Et, bien que plus fidèles, il y a de temps en temps des petits arrangements : le vocabulaire, comme dans l’exemple que tu donnes, est « djeunifié », ou bien une référence française est glissée… Bon, en revanche, je trouve qu’il y a régulièrement des fautes (de grammaire, de conjugaison, d’orthographe… ou, carrément, des phrases qui ne sont pas françaises).

Tori.

C’est sympa pour l’instant (je remets le nez dedans et tout cela était parti bien loin), outrancier, plein d’action, avec des séquences musclées et de grosses fusillades.
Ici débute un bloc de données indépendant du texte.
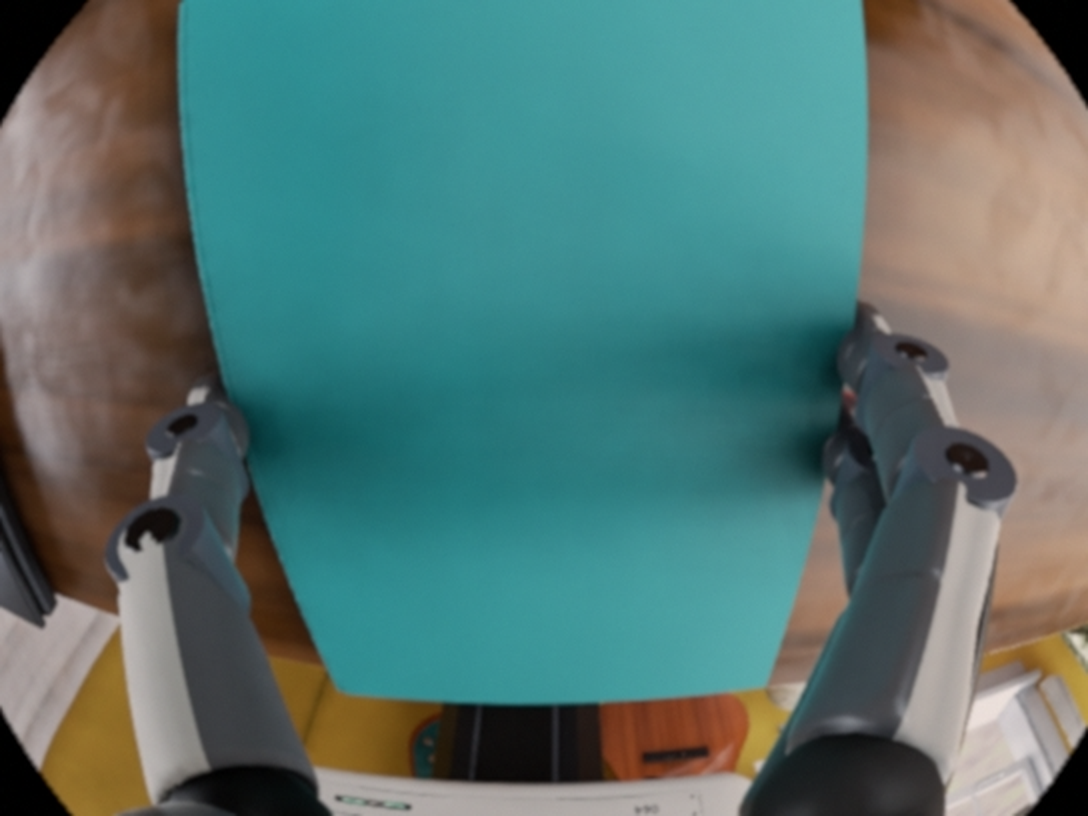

J’aime bien, même s’il me manque un truc, mais je n’arrive pas à savoir quoi. Je vais continuer ma lecture pour en savoir plus.
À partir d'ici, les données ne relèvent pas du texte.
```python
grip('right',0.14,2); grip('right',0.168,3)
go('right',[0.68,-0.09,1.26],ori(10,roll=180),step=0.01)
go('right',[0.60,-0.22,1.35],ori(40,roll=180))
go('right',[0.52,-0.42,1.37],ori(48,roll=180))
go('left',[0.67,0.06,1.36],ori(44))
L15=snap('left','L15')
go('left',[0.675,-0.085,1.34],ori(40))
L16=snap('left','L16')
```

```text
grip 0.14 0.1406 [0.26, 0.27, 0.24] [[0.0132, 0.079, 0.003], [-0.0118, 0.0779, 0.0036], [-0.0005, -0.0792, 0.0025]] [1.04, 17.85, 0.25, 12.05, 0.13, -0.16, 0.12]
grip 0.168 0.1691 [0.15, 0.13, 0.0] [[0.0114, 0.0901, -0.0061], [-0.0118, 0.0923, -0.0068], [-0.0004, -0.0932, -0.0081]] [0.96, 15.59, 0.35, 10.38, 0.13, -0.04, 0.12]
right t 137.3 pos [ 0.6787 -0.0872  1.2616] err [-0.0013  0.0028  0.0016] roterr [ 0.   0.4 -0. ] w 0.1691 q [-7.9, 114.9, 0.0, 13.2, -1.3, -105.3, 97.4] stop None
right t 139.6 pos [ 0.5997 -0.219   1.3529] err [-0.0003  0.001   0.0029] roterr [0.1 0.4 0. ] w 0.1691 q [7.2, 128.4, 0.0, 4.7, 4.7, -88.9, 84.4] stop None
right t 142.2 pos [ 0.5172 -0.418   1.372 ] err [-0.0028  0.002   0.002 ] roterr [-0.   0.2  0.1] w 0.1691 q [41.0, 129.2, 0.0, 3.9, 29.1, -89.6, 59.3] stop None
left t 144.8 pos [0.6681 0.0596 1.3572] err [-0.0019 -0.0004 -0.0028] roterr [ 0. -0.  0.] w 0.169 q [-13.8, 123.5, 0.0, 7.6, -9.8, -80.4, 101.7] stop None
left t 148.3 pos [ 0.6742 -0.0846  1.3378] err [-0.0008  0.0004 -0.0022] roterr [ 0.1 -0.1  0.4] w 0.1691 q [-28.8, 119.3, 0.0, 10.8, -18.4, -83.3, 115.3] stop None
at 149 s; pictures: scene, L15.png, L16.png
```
Je te remercie d’avoir remis le sujet en haut de la pile. Comme je l’exposais plus haut, c’est ma période « Player One » et je me souviens parfaitement de cette série, surtout des premiers épisodes.

Tu résumes bien le ton de la série, outrancier par moment, violent avec une passion pour Sonoda à dessiner des mains qui explosent (!!!) surtout avec deux « nénettes » au joli minois.

Ce qu’il manque, je dirais que c’est narratif. Ca va très vite, ça manque un peu de temps d’exposition et de respiration. Mais les héroïnes sont tellement attachantes que je prendrais la suite!

Oui, c’est peut-être le rythme. Il faudrait que je trouve le temps de tout relire. J’ai toujours l’impression que ça ne démarre pas (ou, a contrario, qu’il fait des ellipses afin de faire avancer le récit). Moi aussi, en tout cas, il me manque un petit truc…

Jim

J’ai omis d’en parler mais les ellipses sont parfois mal placées ou presque subies par le lecteur. Ca manque de petits moments d’exposition. Mais le récit dégage d’autres qualités très fun!

C’est quand même parfois un peu sec.
Au sein d’un épisode, ou d’un chapitre à l’autre.

Jim

Prends un Gin avec. Il parait que ça passe tout seul.